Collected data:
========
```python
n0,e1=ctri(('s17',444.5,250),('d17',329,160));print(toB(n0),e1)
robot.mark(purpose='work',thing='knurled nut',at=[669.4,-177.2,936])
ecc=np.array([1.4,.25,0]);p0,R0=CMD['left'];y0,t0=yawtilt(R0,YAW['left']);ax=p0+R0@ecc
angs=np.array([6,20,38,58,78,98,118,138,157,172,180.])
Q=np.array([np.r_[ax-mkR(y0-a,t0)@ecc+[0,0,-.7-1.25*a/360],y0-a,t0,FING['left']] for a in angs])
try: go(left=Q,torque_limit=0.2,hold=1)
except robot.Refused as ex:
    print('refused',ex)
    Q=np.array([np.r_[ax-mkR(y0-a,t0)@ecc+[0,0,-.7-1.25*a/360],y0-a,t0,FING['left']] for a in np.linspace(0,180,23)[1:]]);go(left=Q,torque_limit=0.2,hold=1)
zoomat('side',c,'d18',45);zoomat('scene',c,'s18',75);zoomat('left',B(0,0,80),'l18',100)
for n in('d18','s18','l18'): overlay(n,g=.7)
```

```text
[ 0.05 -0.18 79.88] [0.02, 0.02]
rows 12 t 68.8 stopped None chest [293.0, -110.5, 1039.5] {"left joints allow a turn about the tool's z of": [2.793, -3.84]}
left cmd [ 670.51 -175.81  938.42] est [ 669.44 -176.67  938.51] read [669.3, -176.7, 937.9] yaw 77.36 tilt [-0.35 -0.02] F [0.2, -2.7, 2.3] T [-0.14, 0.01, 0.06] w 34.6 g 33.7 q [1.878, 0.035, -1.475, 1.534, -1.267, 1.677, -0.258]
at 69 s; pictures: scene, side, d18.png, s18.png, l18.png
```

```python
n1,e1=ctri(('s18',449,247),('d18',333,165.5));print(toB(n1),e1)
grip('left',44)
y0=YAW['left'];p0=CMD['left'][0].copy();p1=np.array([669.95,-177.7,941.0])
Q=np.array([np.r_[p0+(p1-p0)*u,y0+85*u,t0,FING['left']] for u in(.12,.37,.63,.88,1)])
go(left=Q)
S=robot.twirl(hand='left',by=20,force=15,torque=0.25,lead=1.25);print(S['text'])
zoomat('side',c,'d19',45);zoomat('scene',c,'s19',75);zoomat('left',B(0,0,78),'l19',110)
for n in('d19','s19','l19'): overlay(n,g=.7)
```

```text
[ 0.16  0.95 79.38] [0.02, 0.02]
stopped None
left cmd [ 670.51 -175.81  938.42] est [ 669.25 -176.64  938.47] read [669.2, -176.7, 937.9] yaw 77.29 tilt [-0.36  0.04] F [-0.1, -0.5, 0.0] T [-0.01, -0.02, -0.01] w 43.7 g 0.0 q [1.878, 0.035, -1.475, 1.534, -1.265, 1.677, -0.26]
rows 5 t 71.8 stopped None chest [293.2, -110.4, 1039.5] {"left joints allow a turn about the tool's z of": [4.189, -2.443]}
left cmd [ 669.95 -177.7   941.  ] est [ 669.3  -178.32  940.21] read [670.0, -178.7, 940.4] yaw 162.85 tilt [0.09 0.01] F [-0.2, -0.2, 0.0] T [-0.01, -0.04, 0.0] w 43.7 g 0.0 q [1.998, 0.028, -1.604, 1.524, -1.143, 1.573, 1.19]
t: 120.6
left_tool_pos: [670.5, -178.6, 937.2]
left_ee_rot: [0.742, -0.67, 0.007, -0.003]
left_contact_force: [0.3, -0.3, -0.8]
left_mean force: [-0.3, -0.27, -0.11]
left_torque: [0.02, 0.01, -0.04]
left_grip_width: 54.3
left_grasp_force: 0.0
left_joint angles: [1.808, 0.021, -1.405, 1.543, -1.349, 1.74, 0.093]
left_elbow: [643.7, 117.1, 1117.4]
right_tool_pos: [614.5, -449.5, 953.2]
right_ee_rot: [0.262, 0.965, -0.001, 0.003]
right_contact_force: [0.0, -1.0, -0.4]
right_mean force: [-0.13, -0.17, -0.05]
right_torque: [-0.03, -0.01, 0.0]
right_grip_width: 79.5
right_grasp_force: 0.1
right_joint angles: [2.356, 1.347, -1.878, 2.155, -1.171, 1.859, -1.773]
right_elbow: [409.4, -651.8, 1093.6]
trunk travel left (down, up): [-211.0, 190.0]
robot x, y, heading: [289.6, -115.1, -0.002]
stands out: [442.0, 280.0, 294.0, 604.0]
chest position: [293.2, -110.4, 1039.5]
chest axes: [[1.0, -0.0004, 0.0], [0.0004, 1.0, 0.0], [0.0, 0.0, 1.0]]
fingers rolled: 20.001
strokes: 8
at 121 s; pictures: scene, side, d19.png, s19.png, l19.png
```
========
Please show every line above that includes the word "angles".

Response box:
left_joint angles: [1.808, 0.021, -1.405, 1.543, -1.349, 1.74, 0.093]
right_joint angles: [2.356, 1.347, -1.878, 2.155, -1.171, 1.859, -1.773]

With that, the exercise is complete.